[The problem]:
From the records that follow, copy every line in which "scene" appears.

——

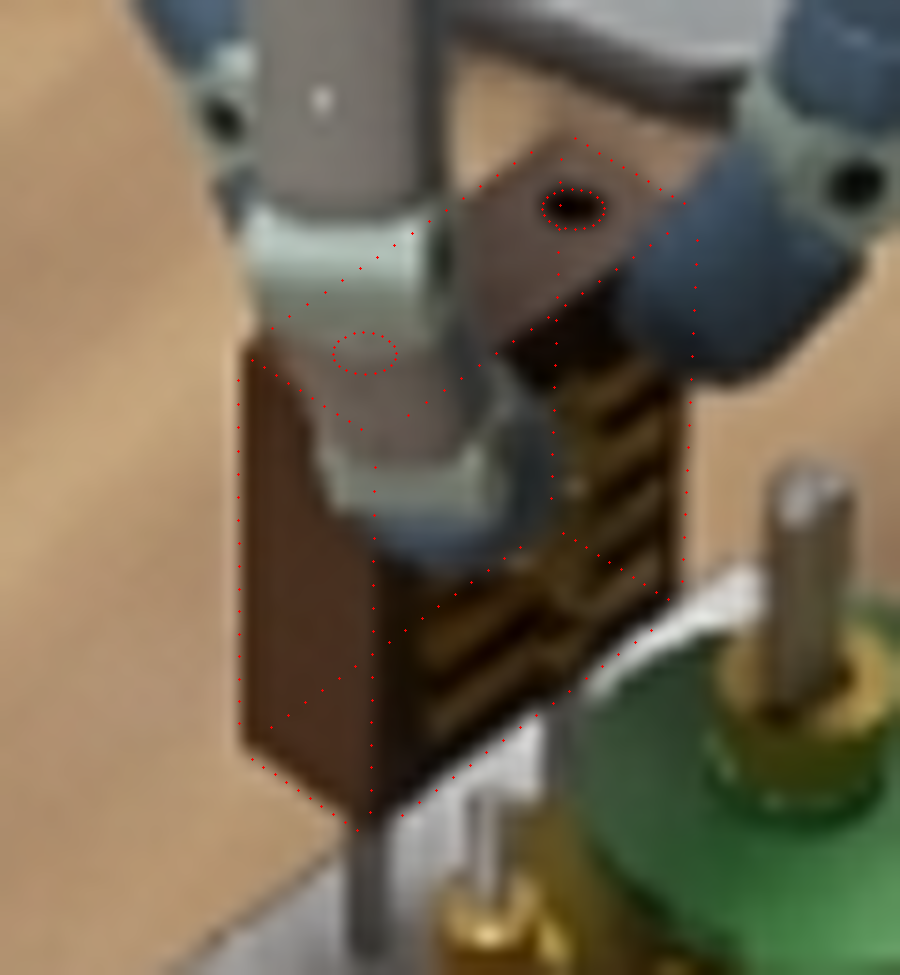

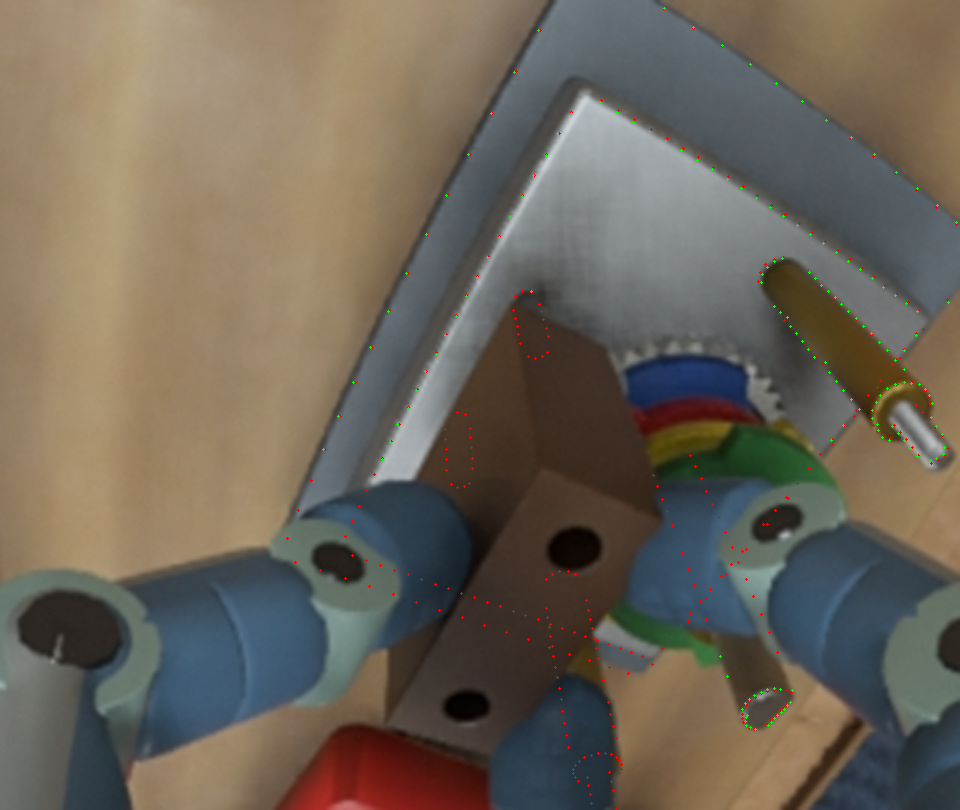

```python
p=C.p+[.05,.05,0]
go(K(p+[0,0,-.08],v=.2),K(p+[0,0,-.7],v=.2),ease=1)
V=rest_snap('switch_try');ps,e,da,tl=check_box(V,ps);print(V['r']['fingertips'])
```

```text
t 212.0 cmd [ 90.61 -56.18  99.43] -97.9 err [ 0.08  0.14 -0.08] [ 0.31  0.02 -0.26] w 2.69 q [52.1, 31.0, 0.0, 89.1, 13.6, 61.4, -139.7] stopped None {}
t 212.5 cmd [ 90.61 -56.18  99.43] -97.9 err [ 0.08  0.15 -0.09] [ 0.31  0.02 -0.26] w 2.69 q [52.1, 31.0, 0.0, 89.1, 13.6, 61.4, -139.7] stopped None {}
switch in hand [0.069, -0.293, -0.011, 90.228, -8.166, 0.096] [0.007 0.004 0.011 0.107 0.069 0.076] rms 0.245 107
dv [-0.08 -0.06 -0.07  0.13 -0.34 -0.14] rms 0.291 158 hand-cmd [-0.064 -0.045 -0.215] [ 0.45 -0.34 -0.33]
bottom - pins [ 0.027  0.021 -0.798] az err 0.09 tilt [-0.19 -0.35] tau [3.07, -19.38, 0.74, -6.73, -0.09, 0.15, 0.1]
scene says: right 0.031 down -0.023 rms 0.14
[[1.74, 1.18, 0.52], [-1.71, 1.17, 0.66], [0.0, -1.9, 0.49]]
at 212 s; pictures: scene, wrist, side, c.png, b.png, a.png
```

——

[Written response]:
scene says: right 0.031 down -0.023 rms 0.14
at 212 s; pictures: scene, wrist, side, c.png, b.png, a.png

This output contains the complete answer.